Offshore Lightning by Saito Nazuna. Translated by Alexa Frank. Essay by Mitsuhiro Asakawa. Drawn & Quarterly, 2023. 9781770465053. Drawn & Quarterly’s English publications of Yoshihiro Tatsumi’s work introduced me to gegika. This book is right up there with Tatsumi’s Abandon the Old in Tokyo for me. I love Saito’s illustration and storytelling style, and particularly the way she writes and draws older folks in her work. Manga artists and people at the end of their lives appear in several of the stories in a way that seems to build to the last story, “House of Solitary Death”, which, according to the essay at the end of the book, Nazuna is still creating new episodes of. This is a compelling, realistic collection of short manga that will defy most people’s expectations of manga.
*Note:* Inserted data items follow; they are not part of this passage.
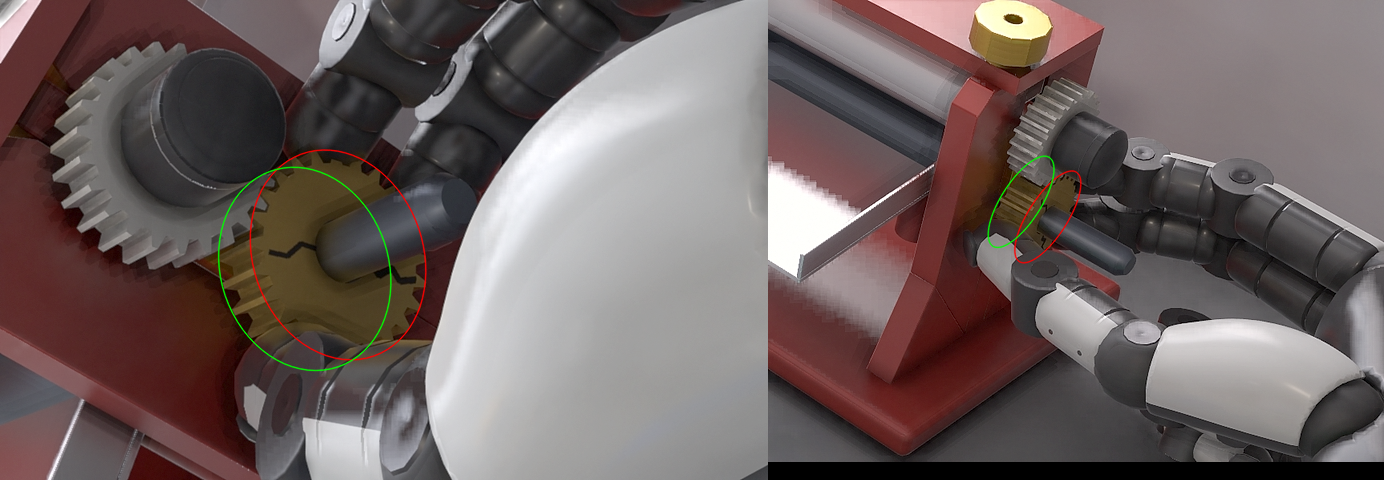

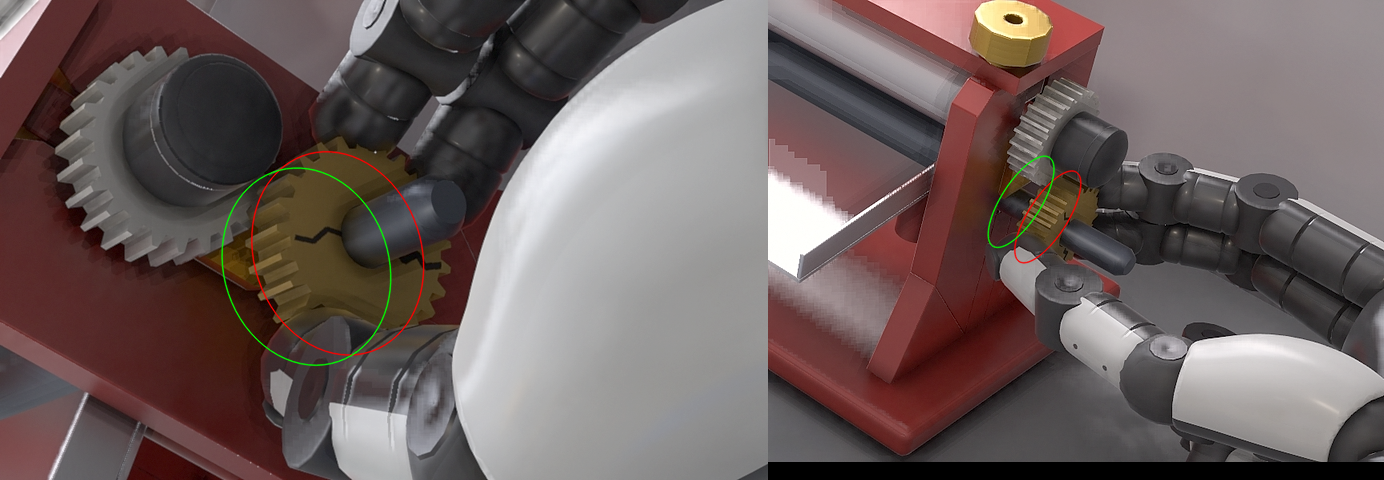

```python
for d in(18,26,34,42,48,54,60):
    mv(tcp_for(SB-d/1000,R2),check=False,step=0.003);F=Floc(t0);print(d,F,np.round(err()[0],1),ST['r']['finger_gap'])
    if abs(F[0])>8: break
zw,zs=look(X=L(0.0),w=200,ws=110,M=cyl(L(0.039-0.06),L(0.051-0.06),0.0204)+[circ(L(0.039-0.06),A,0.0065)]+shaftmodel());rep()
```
I believe it belongs in all adult public library collections.

Graphic Novel Review: Hockey Girl Loves Drama Boy by Faith Erin Hicks

Hockey Girl Loves Drama Boy by Faith Erin Hicks. First Second, 2023. 9781250838728. 287pp plus some extras in the back. Alix is an awesome hockey player, but she’s in trouble for punching out her team captain (who, frankly, deserved it). One day at high school she sees Ezra, a theater dude, calmly dealing with a bully hassling him for being gay. Alix asks him to teach her, and she becomes his apprentice. They hang out. After a while she finds out what we readers have known for a while — that Ezra is actually bi — and they start dating. This is a big deal for Alix, who has never even kissed anyone, and their getting together is wonderfully awkward. Both have a hard time with their mothers, but for different reasons (their fathers are both out of the picture), and Ezra’s best friend isn’t really in favor of his new relationship (for a good reason). It’s a wonderfully written and drawn romantic YA graphic novel that will appeal to a wide swath of readers — in fact I’d say it’s Hicks’ best yet — her comics just get better and better — though I don’t think any book will ever replace Friends With Boys as my favorite book by her.